By engaging many different senses, you lay the information down through multiple interconnected neural pathways, placing it in long-term memory and making it robust and "nuke-proof."

Map of the Reading Brain: Imagine that you ask your students to read a paragraph about the Treaty of Versailles. The information comes in through the eyes, imprints upon the retinas, and then travels through the optic nerves to the occipital lobe at the back of the brain. The information there is decoded into words, and impulses travel to the temporal lobes, where language processing occurs. The impulses then arc up to the frontal lobe meaning of the words is evaluated.

Map of the Writing Brain: If you now ask students to freewrite to reflect on the Treaty of Versailles, the brain fires back and forth between the frontal lobe and the temporal lobe, putting thoughts into words. It also sends signals back and forth between the frontal lobe and the limbic system as students explore their feelings about the treaty. Meanwhile, neural pathways fire from the temporal lobe to the cerebellum, which controls the motor neurons that make the fingers move the pen or press keys on the keyboard. And, of course, when a student writes, he or she is also simultaneously reading, so the map of the reading brain gets overlaid on that of the writing brain. The parietal lobe monitors it all, helping with sensory integration.

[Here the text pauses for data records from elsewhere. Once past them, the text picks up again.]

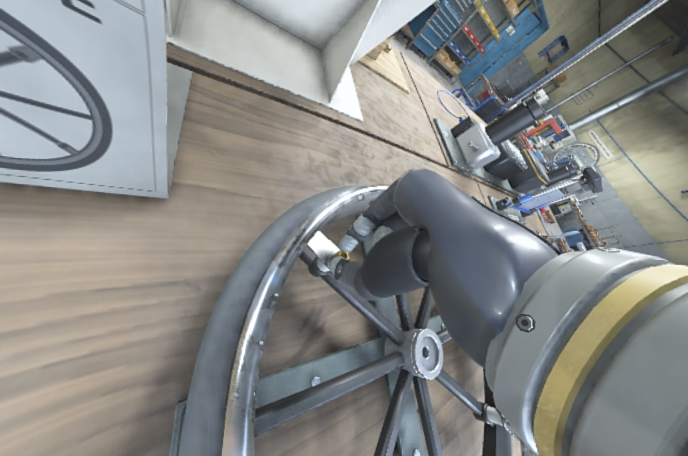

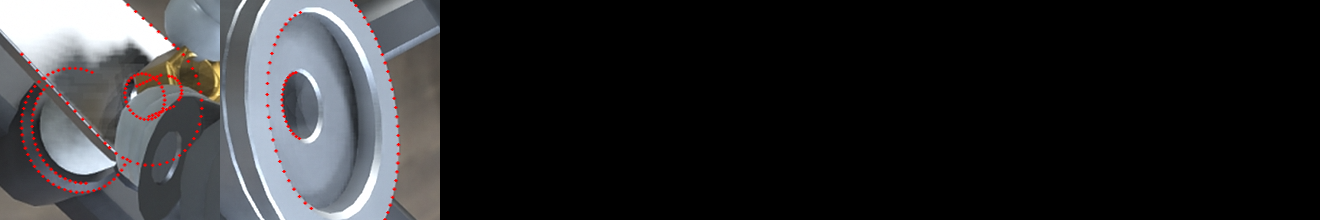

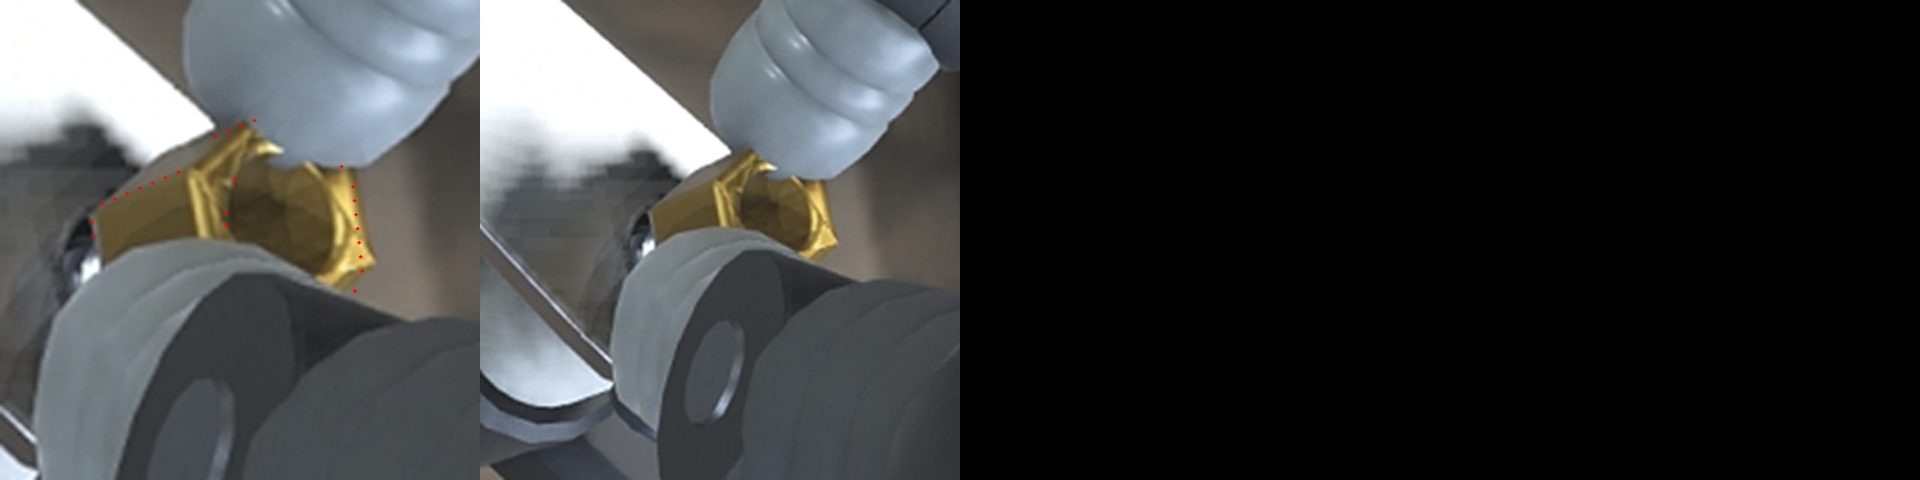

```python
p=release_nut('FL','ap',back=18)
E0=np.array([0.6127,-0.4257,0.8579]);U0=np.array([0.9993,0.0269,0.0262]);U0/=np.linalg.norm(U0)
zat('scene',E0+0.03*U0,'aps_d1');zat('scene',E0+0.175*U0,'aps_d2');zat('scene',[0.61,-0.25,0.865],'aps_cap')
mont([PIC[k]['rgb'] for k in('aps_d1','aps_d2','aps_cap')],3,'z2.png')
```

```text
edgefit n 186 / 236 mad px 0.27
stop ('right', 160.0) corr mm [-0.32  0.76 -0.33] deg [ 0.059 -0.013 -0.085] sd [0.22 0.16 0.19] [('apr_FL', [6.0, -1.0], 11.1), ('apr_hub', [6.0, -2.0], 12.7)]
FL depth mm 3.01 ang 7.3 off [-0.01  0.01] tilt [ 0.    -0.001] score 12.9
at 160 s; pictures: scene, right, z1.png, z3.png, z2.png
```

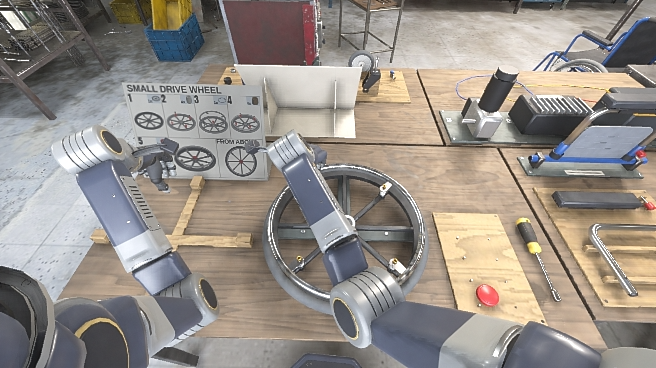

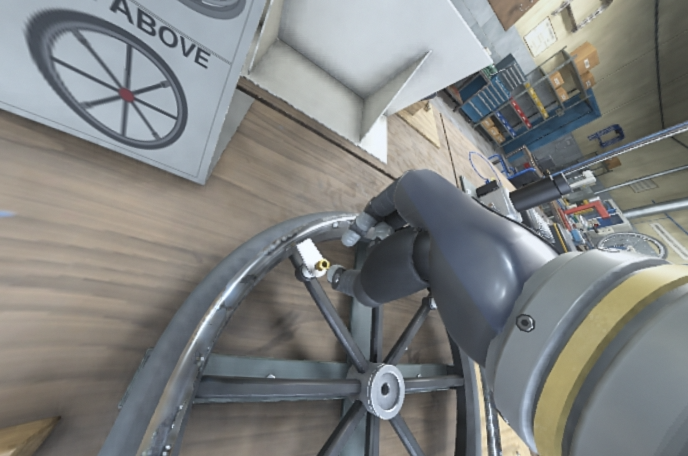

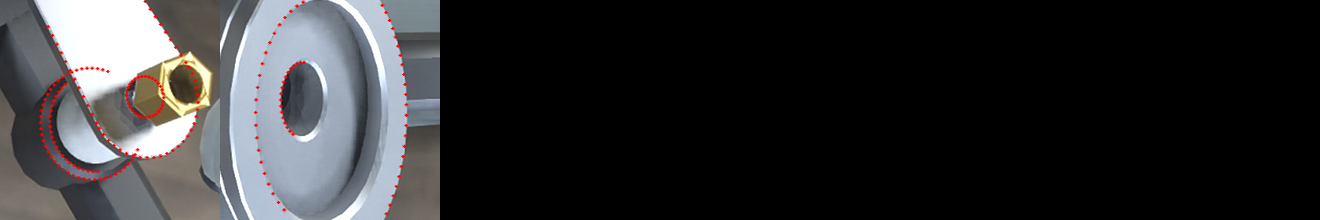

Map of the Listening Brain: After students write paragraph reflections on the Treaty of Versailles, you ask them to share their thoughts with the class. One student speaks, and the others listen. The impulse this time comes in through the ears and gets processed in the temporal lobes and also the limbic system. Much of the meaning of oral communication comes through tone of voice, which reveals the speaker's feelings about the topic, the audience, the context, and the purpose. And don't forget about the eyes. Much more information comes from nonverbal cues such as posture, facial expression, and gesture. So the signal from the eyes goes to the occipital lobes and through the limbic system before converging with the auditory signals in the frontal cortex. Again, the parietal lobes help integrate the senses.

Map of the Speaking Brain: When the time comes for a given student to read thoughts aloud, we have the reading brain map overlaid on a speaking brain map, which works much like the writing brain did. This time, however, the motor impulses go to the mouth instead of the fingers. And, of course, as we speak, we listen to ourselves and others around us, so the listening map is also overlaid. And the parietal lobe is once again integrating all of the impulses.

From Communicating to Collaborating

So, we've seen how multimodal presentation styles—visual, auditory, oral, and motor—fire the brain in different ways, creating diverse connections and pathways about a specific topic. But students can also go beyond reading, writing, listening, and speaking—by collaborating together for a common goal.

Imagine that you assign students to be ambassadors from the Allied Powers who constructed the Treaty of Versailles. Each student will represent one of the Allied nations—France, Britain, Italy, the United States, or Japan. Groups of five students must convene to create a new Treaty of Versailles to try to fix the problems with the actual treaty. Students must think about what their nations need, what other nations need, the problems with the original treaty, ways to address the problems—and all while acting, reacting, and interacting. Every sensory system and every motor system is engaged, and the emotional context is critical as well. Students are experiencing the Treaty of Versailles, not just reading about it and taking a test. This rich banquet of sensory and motor experience means the information will be well and truly learned, placed in long-term memory.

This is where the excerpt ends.